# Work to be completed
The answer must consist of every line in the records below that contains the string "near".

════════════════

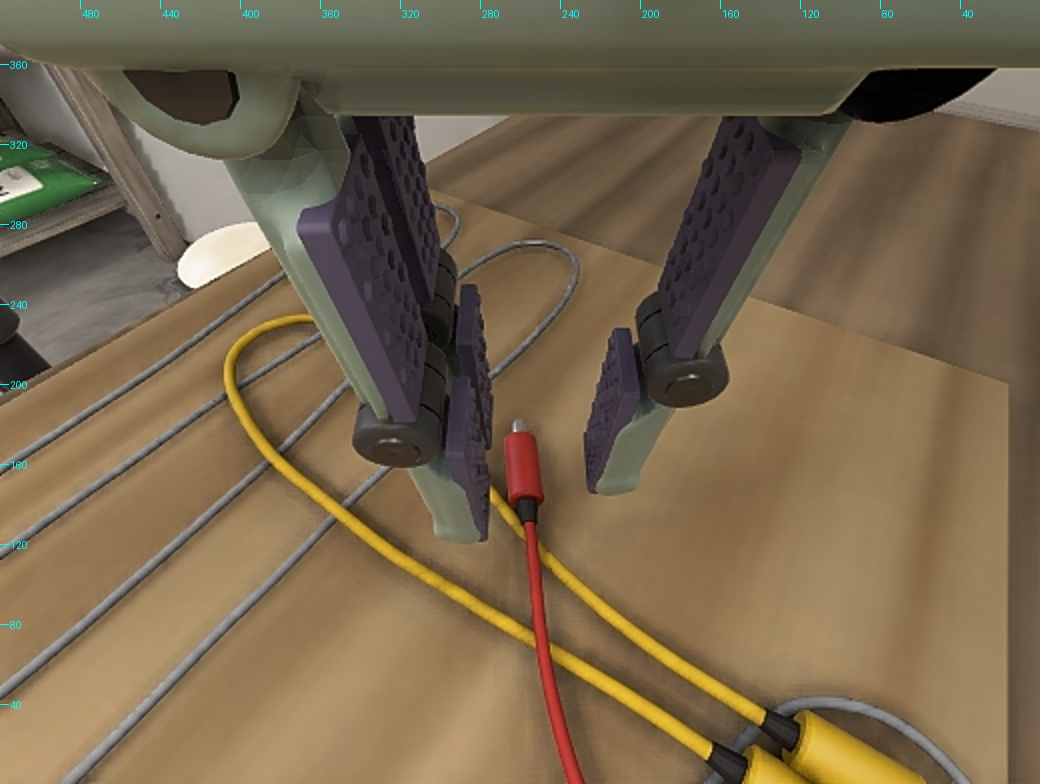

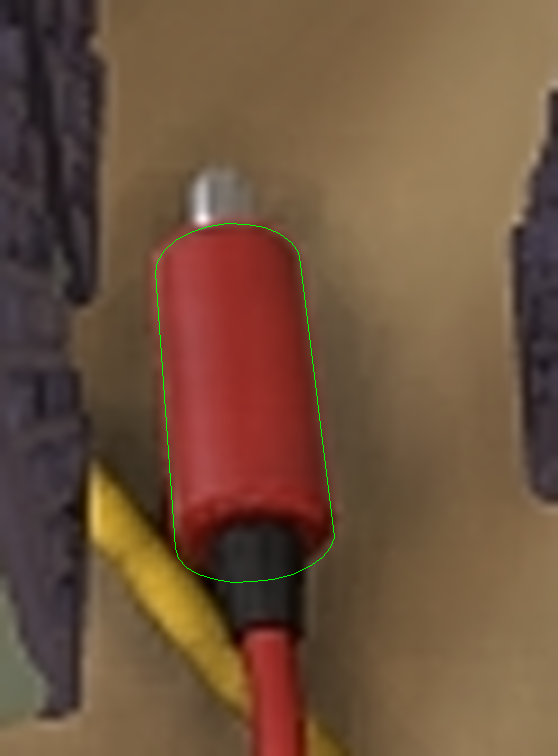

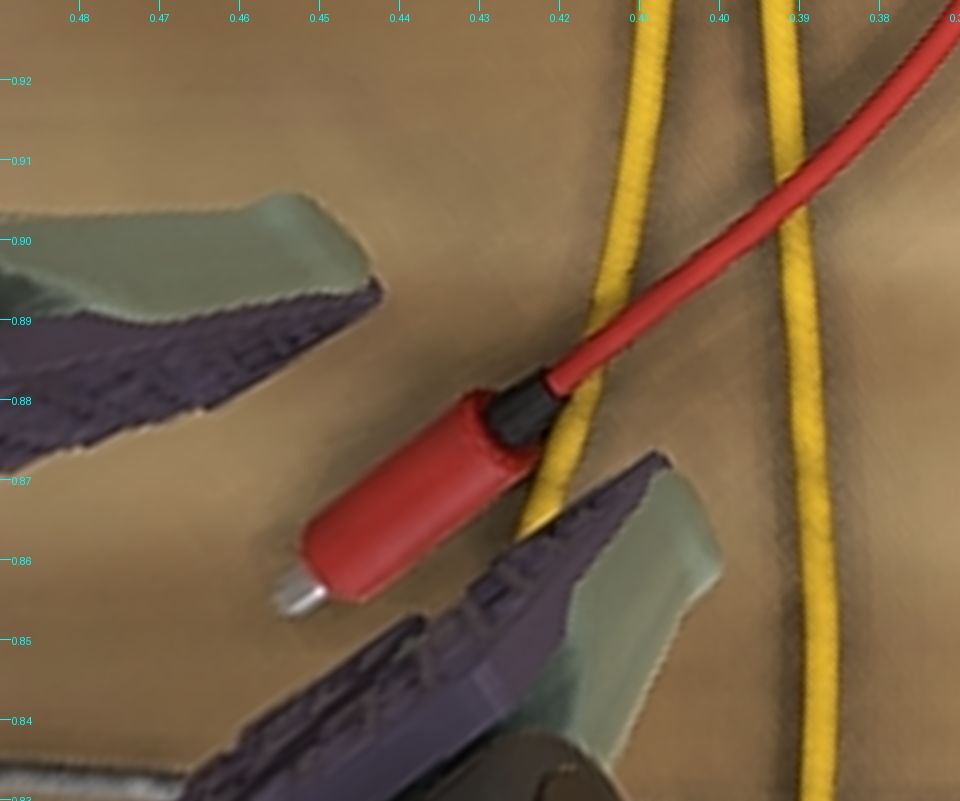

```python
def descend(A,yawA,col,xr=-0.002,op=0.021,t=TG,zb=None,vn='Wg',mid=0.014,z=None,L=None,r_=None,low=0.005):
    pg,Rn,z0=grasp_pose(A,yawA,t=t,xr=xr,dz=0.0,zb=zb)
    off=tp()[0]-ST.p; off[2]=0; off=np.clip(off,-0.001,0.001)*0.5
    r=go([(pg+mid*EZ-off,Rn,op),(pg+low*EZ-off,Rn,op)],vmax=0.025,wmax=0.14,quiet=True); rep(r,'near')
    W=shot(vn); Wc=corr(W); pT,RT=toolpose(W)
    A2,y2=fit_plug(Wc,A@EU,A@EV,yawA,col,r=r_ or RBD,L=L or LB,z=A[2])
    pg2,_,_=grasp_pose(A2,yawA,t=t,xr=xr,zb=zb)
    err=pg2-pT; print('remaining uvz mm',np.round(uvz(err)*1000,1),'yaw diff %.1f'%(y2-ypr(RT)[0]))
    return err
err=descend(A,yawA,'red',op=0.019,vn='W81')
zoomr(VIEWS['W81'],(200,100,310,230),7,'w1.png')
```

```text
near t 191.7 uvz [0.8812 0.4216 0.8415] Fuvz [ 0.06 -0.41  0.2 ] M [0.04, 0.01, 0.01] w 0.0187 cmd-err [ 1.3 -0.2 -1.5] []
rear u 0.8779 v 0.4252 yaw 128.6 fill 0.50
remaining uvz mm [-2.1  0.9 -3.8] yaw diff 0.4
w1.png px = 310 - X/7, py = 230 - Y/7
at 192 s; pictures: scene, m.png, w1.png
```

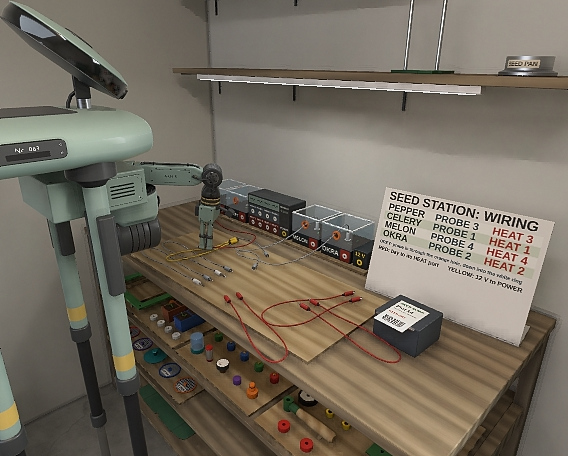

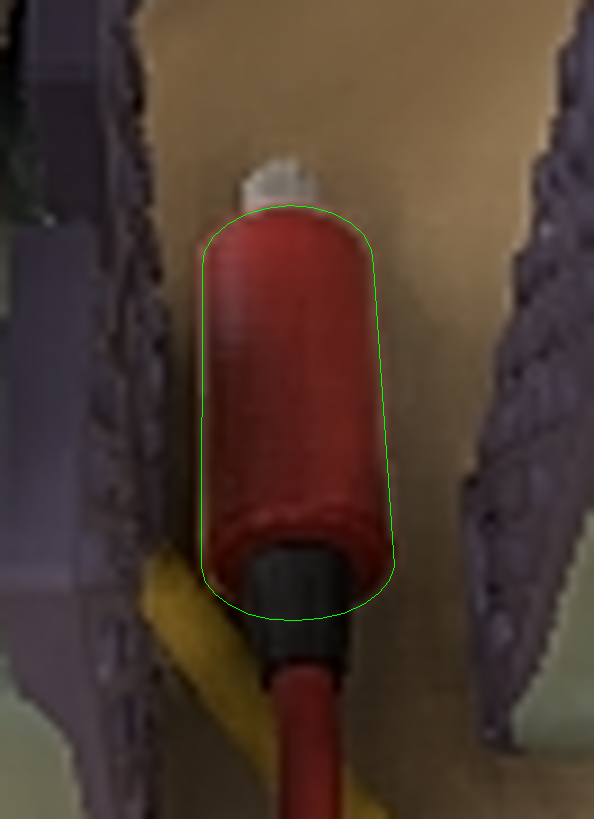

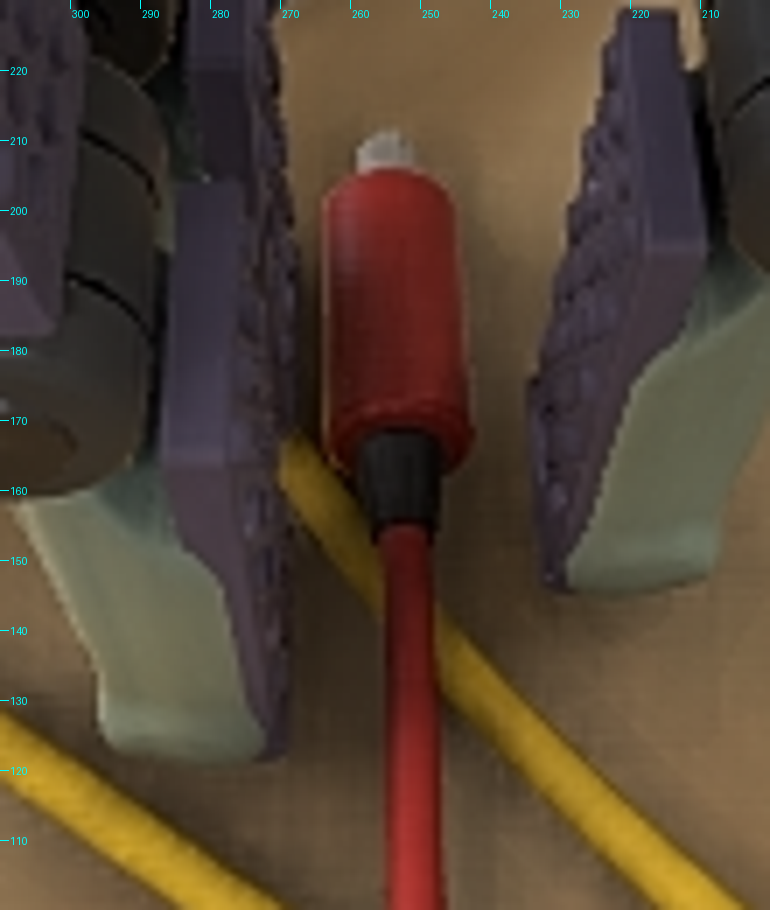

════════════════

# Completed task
    r=go([(pg+mid*EZ-off,Rn,op),(pg+low*EZ-off,Rn,op)],vmax=0.025,wmax=0.14,quiet=True); rep(r,'near')
near t 191.7 uvz [0.8812 0.4216 0.8415] Fuvz [ 0.06 -0.41  0.2 ] M [0.04, 0.01, 0.01] w 0.0187 cmd-err [ 1.3 -0.2 -1.5] []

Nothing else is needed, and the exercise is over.